LESSON TWO: INSIGHTS AREN’T JUST FOR MESSAGING. The persistent durability of Marshal McLuhan’s 1964 observation that “the medium is the message” was showcased as word of an impending rebellion spread through Cairo in the months leading to the April 6 Movement. The organizers needed a medium capable of spreading a message and fostering exponential sharing. It had to carry an audio broadcast due to high illiteracy, and it had to support the need for message repetition. The organizers turned to Cairo’s 80,000 taxi cab drivers. Well known for their penchant for chatter and the reliability of their information, cab drivers were the perfect medium for the message. While Waleed shared several similarly insightful guerrilla tactics, the cabbies were clearly the pivotal medium in the strategy. The challenge, however, was getting them to talk. At least about revolution. In Egypt, there was a saying during the Mubarak era that those who talk politics tend to “disappear on the other side of the sun.”

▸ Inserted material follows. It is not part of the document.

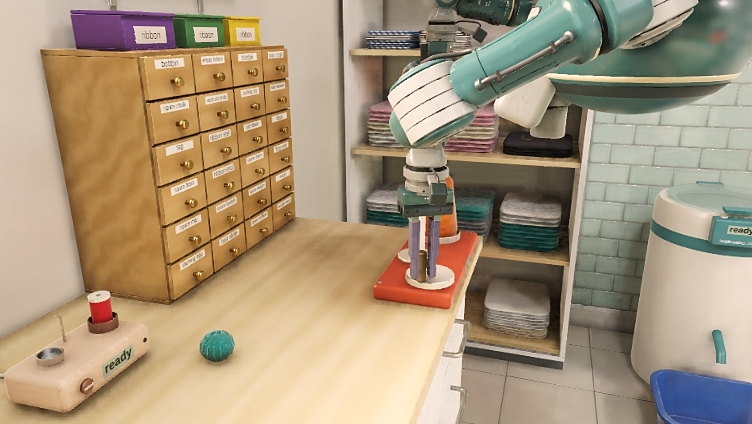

LESSON THREE: UNDERSTAND THE LIMITATIONS OF MEDIA. If you had tried asking a cabbie to spread the word of Revolution in Mubaruk’s Cairo you’d get a quick ride to the police station. So the organizers created a new way to use an old medium. They spread out across Cairo riding in the backs of cabs speaking into their cell phones about the date and place of the protest. They spoke in hushed tones just loud enough for drivers to overhear. Day after day they worked this process until around day 30 when Waleed says he began hearing the news back from cabbies. Data-driven metrics be damned, there’s nothing quite like direct feedback from another human being to confirm success.

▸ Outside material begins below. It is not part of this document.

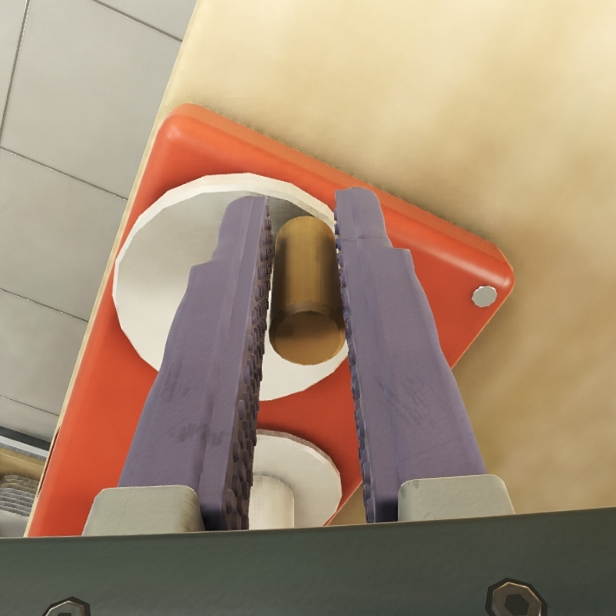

LESSON FOUR: ASSUME YOU DON’T KNOW, BECAUSE YOU DON’T. In a recent National Times column, I read the following: “You’re born in a cage, and you’ll stay in it because there’ll always be a gap between your experiences and the words you have to describe them. More, you’ll only ever be able to occupy one skull – you’ll never completely know what it’s like to think or feel like somebody else.”

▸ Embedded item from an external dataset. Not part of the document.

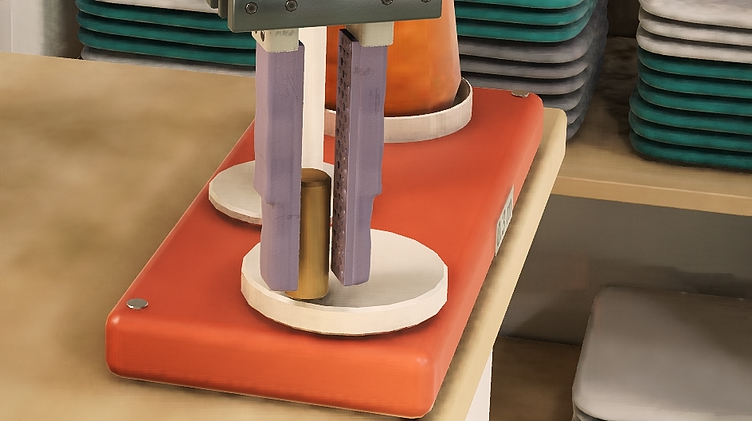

Perhaps the biggest takeaway from the Egyptian Revolution for me is the potent reminder that it is our very nature to superimpose our own reality on others, believing as we do that all share our sovereign view. I was surprised to learn there even was other media used by the movement, let alone other media used to incite activation. I had been over-exposed to U.S. media stories casting Facebook as savior to an oppressed people. A little deeper understanding of Egyptian culture, and the limitations of both their media and the audience provide important perspective for evaluating the strategy. Powerful insights are required for creating smart communications strategies, and this is no less important for corporate marketers than it is for revolutionaries.
The resulting defeat of a regime resourced with an embarrassment of riches by a scrappy young group of revolutionaries is perhaps the best demonstration I’ve yet seen of the challenger brand credo: “Don’t outspend your competitors, out-think them.”